Hans L'Orange Field
- Interactive map of Hans L'Orange Field
- Former names: Oahu Sugar Co. Field (1924–1971)
- Address: 94-1024 Waipahu St. Waipahu, Hawaii US
- Coordinates: 21°23′22″N 158°00′21″W﻿ / ﻿21.389387°N 158.005779°W
- Owner: The City and County of Honolulu
- Operator: The City and County of Honolulu
- Capacity: 2,100

Construction
- Opened: 1924
- Renovated: 1995, 2016
- Builder: Oahu Sugar Co.

Tenants
- North Shore Honu (HWB) 1993–1997, 2006–2008 West Oahu CaneFires (HWB) 2006–2008 Hawaii Pacific Sharks (PacWest) 2016–present

= Hans L'Orange Field =

Baseball stadium in Waipahu, Hawaii, US

Hans L'Orange Field is a stadium in Waipahu, Hawai'i, United States. It is primarily used for baseball, and is the home field of Hawaii Pacific University's men's baseball team, the Sharks, since 2016. It has a capacity of 2,100.

== History ==
Hans L'Orange Field began as a recreation area for Oahu Sugar Co. workers. Originally known as Oahu Sugar Co. Field, it was later named after the manager who, in 1924, convinced the company to give up several acres of cane field, to create the recreation area. The renaming officially occurred in 1955. Originally the company maintained ownership of the field but in 1968, ownership was transferred to the city of Waipahu. A smokestack from the original Oahu Sugar factory is located just outside the center field fence, with vog regularly being in the environs of the stadium, which has been viewed by baseball fans to give it an eerie atmosphere at night games.

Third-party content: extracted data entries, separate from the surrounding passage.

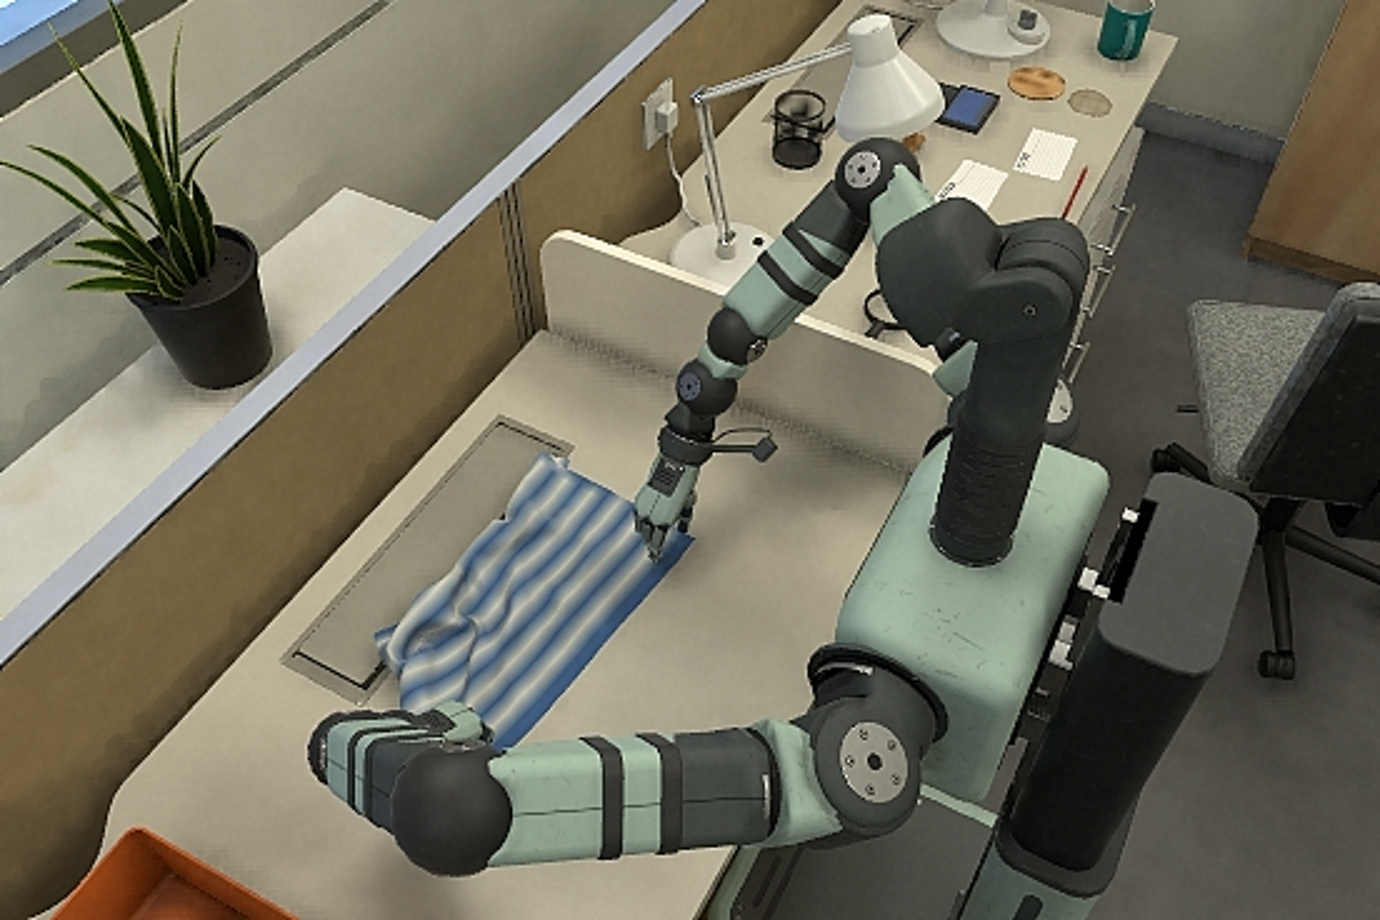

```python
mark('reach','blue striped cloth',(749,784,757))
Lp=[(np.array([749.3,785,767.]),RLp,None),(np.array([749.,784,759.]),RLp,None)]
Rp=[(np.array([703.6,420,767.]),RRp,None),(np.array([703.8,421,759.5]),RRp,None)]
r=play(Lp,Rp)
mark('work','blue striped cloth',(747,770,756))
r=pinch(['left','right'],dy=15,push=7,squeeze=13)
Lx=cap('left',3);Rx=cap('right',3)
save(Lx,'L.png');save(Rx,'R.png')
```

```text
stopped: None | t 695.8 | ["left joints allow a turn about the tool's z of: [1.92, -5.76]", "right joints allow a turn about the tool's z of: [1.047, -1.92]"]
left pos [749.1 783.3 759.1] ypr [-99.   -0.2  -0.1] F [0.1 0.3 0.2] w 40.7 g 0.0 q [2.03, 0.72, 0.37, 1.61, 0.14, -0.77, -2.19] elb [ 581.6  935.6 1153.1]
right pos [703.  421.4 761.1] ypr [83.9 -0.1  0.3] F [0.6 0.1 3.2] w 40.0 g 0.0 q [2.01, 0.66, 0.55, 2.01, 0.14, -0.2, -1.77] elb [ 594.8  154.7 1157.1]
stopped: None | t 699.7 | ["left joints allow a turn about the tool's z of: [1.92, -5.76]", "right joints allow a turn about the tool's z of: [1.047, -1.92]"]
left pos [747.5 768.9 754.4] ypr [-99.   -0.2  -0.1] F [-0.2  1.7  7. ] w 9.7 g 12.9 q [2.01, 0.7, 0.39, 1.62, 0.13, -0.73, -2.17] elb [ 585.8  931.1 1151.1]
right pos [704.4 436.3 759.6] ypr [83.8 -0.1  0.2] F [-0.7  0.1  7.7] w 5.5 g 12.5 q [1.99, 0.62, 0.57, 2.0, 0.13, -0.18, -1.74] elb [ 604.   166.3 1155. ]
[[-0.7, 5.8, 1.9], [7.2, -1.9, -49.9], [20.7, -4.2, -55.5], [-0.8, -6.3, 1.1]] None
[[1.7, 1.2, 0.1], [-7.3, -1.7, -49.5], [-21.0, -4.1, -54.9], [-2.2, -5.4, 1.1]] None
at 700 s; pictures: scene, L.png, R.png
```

The park was refurbished for Hawaii Winter Baseball in 1995. It was the home field of the Hawaii Winter Baseball teams North Shore Honu and West Oahu CaneFires before the league folded in 2008. In February 2016, The City and County of Honolulu completed several improvement projects that included upgrading the irrigation system, grading the field and expanding the foul territory in right field. In January 2023, it temporarily closed again for further refurbishments, which included expanding the parking capacity and installing a new irrigation system. The works suffered from repeated delays until the field eventually reopened in September 2024.